Flexible and highly pressure-sensitive ternary composites-wrapped polydimethylsiloxane sponge based on synergy of multi-dimensional components

Abstract

Flexible pressure sensor becomes increasingly important with the development of ultra-sensitive touch technology, electronic skin, and human health monitoring, which requires higher sensitivity. Here, a novel strategy is proposed by designing conductive polymer composites consisting of four components with different dimensions. Through a simple one-step hydrothermal method, the ternary composites of silver-carbon nanotubes-reduced graphene oxide (Ag-CNTs-rGO) were synthesized. The ternary composites-wrapped polydimethylsiloxane (PDMS) sponges, Ag-CNTs-rGO/PDMS, were fabricated by a dip-drying method. The conductive polymer sponges as pressure sensors showed improved sensitivity of 33 kPa−1 in the range of 0–0.05 kPa, which is twelve times higher than that of the conductive sponge without Ag nanoparticles. The uniform coating of Ag nanoparticles on CNTs and rGO not only enhanced the conductivity of the Ag-CNTs-rGO composites but also reduced the contact resistance between carbon materials.
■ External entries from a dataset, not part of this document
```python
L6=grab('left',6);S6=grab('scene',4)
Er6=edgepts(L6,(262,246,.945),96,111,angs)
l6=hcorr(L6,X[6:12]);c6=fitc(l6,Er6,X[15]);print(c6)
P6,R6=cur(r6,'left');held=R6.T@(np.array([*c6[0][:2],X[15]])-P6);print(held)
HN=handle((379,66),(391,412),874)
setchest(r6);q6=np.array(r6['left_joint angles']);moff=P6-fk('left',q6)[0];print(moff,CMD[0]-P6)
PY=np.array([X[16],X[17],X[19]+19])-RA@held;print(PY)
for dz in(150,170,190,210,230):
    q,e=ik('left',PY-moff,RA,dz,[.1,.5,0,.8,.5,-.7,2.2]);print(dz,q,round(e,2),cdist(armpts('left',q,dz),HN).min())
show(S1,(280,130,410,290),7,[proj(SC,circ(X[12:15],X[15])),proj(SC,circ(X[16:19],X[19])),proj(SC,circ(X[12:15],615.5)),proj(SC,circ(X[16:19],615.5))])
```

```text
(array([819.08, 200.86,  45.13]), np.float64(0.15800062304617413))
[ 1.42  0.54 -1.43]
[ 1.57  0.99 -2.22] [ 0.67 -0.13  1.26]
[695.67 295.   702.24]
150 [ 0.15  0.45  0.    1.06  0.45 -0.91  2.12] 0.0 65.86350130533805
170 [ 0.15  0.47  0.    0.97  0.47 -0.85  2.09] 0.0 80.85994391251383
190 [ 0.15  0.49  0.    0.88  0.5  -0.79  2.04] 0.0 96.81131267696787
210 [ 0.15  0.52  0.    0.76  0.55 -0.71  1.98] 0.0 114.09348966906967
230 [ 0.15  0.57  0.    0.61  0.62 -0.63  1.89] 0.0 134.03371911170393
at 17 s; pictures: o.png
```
The CNTs-rGO matrix accelerated electron transport throughout the conductive sponge. The good flexible stability of the CNTs-rGO matrix and porous PDMS structures enabled the Ag-CNTs-rGO/PDMS sponge to assemble flexible circuits and act as elastic electric contacts. The combination of zero-dimensional metal nanoparticles, one-dimensional CNTs, and two-dimensional graphene as conductive fillers in three-dimensional porous structures provides new insight into acquiring the ultrahigh-performance flexible pressure sensors.